Housing bubble still intact — for now

Tess Vigeland May 24, 2006
Sold signs lie in front of newly-constructed homes at Sun City Huntley housing development May 24, 2006 in Huntley, Ill. Scott Olson (c) Getty Images

KAI RYSSDAL: We’d be lying if we said anybody can make sense of the housing market. Sales are up. Prices are up. Or they’re not. Interest rates, well, nobody knows what’s really going to happen there. Except maybe that Bernanke guy. But when we get a number like we did this morning people sit up and take notice. New homes are selling at their fastest pace of the year. Here’s Marketplace’s Tess Vigeland with what it all means.
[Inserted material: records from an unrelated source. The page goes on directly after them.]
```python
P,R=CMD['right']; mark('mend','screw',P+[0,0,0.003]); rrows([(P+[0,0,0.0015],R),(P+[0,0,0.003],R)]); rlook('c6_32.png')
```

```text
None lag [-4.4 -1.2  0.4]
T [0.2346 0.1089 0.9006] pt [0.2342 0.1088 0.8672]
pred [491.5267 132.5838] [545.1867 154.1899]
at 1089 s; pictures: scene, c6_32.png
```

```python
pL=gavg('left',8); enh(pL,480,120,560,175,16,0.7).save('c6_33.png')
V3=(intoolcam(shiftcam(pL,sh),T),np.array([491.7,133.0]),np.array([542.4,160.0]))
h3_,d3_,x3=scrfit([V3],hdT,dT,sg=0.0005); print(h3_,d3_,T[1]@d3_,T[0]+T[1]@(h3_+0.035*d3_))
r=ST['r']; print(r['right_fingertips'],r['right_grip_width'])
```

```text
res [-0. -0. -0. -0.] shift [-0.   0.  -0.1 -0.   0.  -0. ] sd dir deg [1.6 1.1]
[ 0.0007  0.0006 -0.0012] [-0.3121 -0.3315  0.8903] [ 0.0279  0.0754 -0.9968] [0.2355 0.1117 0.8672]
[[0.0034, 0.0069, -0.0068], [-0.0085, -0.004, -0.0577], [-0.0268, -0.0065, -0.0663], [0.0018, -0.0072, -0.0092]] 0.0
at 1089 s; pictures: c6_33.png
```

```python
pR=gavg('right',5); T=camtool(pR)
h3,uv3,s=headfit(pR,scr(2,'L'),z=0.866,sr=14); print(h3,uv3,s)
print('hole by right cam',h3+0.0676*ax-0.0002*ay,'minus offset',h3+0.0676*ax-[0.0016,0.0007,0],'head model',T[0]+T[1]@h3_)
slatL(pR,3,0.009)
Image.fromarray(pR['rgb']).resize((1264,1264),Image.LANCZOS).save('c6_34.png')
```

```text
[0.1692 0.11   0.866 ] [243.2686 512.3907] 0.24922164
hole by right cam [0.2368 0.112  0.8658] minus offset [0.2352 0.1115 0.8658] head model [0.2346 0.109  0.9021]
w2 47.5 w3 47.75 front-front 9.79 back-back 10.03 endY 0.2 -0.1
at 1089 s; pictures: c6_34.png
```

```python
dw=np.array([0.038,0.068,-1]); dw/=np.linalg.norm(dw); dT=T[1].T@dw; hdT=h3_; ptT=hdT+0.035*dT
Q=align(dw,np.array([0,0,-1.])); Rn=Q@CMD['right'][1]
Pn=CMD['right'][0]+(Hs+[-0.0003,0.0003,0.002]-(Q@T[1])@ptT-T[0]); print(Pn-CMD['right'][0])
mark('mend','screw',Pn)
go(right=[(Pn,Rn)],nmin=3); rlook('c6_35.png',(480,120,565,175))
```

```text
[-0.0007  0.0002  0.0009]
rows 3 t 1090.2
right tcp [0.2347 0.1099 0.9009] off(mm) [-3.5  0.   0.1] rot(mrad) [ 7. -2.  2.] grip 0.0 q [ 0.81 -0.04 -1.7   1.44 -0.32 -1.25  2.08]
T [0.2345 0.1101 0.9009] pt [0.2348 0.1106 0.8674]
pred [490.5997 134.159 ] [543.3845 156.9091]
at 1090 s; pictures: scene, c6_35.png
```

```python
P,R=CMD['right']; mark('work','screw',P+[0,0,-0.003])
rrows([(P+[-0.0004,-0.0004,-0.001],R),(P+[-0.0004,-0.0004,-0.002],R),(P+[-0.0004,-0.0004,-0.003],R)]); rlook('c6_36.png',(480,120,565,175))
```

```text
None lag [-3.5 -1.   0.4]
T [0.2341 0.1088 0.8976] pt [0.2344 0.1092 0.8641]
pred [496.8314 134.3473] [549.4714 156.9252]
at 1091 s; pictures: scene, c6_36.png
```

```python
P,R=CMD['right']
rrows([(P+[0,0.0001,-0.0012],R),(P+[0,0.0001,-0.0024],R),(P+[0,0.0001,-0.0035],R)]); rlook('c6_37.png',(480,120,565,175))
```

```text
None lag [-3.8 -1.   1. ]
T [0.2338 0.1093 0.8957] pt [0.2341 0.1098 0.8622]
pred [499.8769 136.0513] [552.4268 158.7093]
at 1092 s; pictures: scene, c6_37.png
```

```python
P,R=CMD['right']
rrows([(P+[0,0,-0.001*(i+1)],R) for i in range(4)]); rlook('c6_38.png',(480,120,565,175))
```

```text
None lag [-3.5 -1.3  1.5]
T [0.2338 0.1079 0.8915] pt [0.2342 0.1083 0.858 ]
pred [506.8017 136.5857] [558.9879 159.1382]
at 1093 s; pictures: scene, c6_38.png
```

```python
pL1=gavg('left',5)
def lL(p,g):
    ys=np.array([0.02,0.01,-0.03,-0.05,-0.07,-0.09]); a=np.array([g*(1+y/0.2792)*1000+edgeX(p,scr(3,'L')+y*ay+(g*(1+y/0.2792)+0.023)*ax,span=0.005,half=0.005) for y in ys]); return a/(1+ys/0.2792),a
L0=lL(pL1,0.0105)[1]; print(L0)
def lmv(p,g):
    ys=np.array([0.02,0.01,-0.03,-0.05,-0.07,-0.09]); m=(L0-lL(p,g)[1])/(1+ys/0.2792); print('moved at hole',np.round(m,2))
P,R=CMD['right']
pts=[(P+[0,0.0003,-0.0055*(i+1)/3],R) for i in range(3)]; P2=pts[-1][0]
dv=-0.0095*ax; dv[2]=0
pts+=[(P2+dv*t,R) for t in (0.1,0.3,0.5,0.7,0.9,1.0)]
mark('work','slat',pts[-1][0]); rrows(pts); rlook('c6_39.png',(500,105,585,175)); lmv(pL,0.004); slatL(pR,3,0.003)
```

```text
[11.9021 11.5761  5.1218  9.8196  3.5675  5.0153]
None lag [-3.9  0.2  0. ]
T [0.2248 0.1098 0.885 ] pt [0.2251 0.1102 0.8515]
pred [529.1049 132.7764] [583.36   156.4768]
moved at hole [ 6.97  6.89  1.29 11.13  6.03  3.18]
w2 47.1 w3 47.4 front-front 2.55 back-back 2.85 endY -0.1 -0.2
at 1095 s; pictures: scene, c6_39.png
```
TESS VIGELAND: First, keep in mind that this is just a monthly number, and monthly numbers do not trends make. That said, today’s figures took many economists by surprise. Sales of new homes rose 4.9 percent in April, despite higher mortgage interest rates and higher prices.

Nick Retsinas directs Harvard’s Joint Center for Housing Studies:

NICK RETSINAS: Reports of the demise or the bursting of the bubble of the housing industry may still be a bit premature. But I think when put in the context of longer trends, we’re still more flattening than rising.

In fact, there are signs of a slowdown. The number of homes on the market is steadily increasing — 565,000 homes for sale in April. That’s almost six months worth of inventory, according to Orawin Velz, an economist with the Mortgage Bankers Association.

ORAWIN VELZ: We can already see that the build up in inventories are starting to put pressure on pricing powers of builders. The median price only increased .9 percent from a year ago. So it doesn’t look like it’s going to be a great year, but it’s not a collapse in the housing market either.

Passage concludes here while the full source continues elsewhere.